The owners have now obtained the acoustic consultant’s report and drawings that were approved by the local town council for the building permit. These specified that acoustic insulation must be installed in ceilings. It is also specified in all the drawings. However no insulation has been actually been installed. The acoustic report also recommends that flexible mounts should be used for the furring channels on ceilings and walls. These have also not been installed. The developer’s glossy advertising brochures proudly claim “Insulation to ceiling space, internal and external walls for increased acoustic and thermal performance”. The contractor that installed the ceilings has provided a “Compliance Certificate Building Act 2011” which stated that the “..internal ceilings and walls insulation works comply with the approved design and BCA and Australian Standards”. All the drawings are certified by an independent certifier.

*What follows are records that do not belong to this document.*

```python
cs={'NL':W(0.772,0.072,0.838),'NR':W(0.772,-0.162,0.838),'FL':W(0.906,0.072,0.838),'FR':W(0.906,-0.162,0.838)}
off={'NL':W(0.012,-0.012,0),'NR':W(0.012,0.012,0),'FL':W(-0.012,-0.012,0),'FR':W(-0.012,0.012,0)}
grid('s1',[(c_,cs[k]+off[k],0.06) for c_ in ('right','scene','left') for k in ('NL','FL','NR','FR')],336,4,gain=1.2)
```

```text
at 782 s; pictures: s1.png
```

The approving town council is not willing to do anything about it. The so-called independent certifier just repeats whatever the builder tells him to – “it complies with BCA”. The builder and developer have offered no explanation as to why the insulation was omitted and so far won’t do anything about it. They claim it won’t eliminate the noise (but wont provide any professional advice to back that up). We accept that it may not eliminate the noise, but we also know that will reduce it. We want them to rip out the ceilings in at least one apartment and to do the job they way it should have been done, and if there is a demonstrable improvement, then to do it in all affected apartments. It would have cost the builder about $2,000 per apartment to install insulation and flexible mountings at the construction stage. To retro-fit is more like $40,000 and major disruption.

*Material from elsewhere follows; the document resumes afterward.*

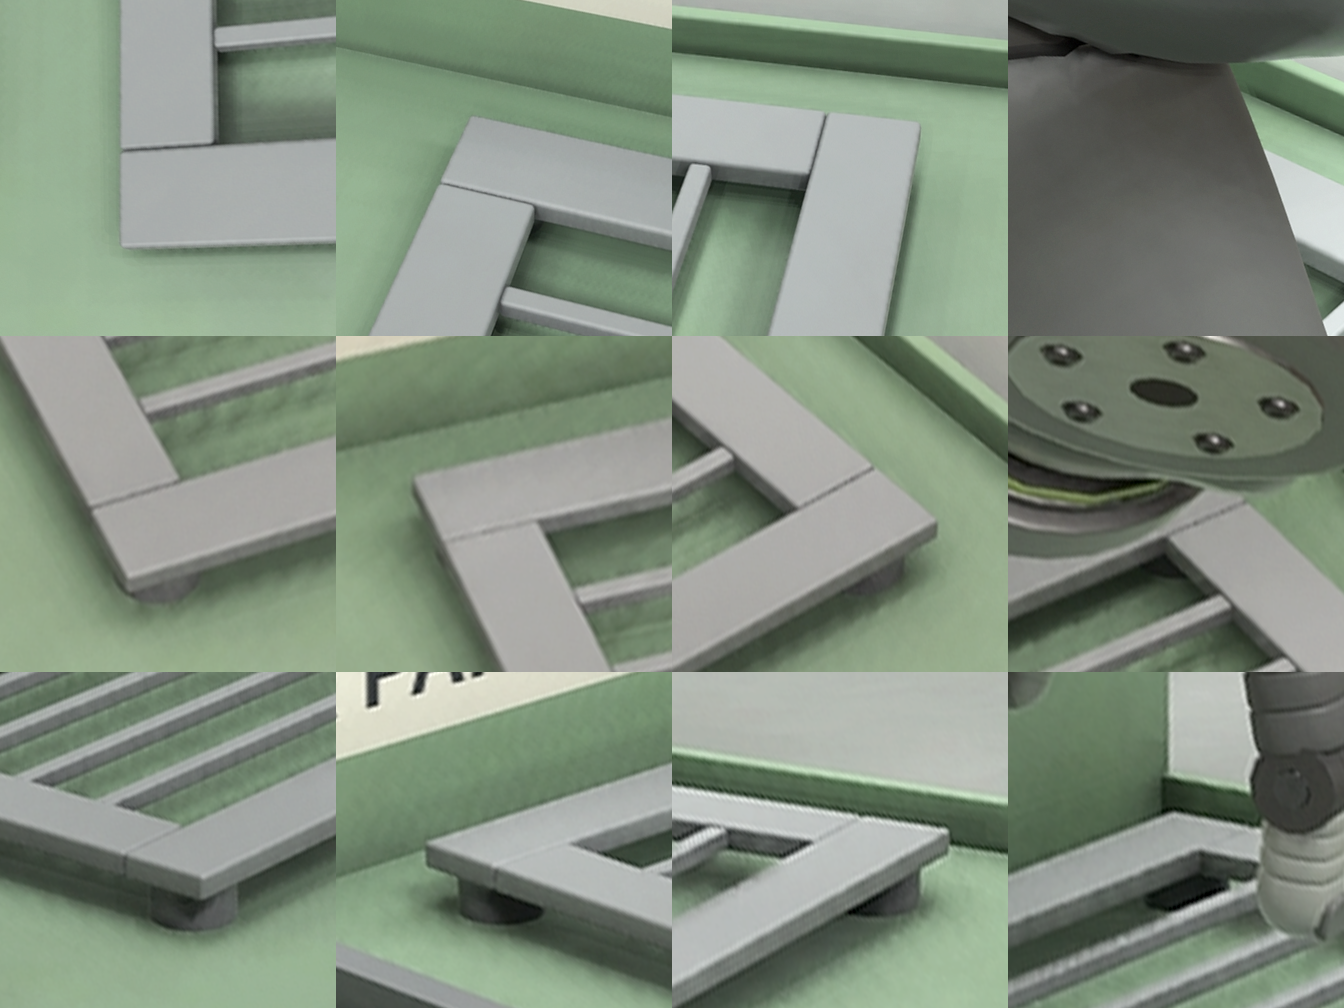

What I’ve learnt from this:
BCA impact noise standards are worthless. That’s nothing new for this forum, but why has nothing been done about it?
The developer’s advertising material was false – you cannot trust even the most reputable developer.
The ceiling installer provided a false declaration.
The s0-called independent certifier is paid by the builder, so he has a conflict of interest and his integrity is compromised. Certifiers appear to be nothing more than rubber-stampers.
I now understand how new buildings like the ones in Sydney can be built and condemned with massive defects! No-one is checking anything. The government system of regulations and enforcement of those regulations is flawed if it can allow this sort of thing to happen.
Never buy an apartment off-plan. Until you can walk around in an apartment and assess the noise yourself, stay away!
Apart from the above noise issues, there are a range of other issues of negligence and incompetence that I can relate (maybe in another post!). In 90% of them I find that the problem comes down to the builder not building according to the approved drawing – taking short cuts, leaving things out, changing things without reference to the designer etc.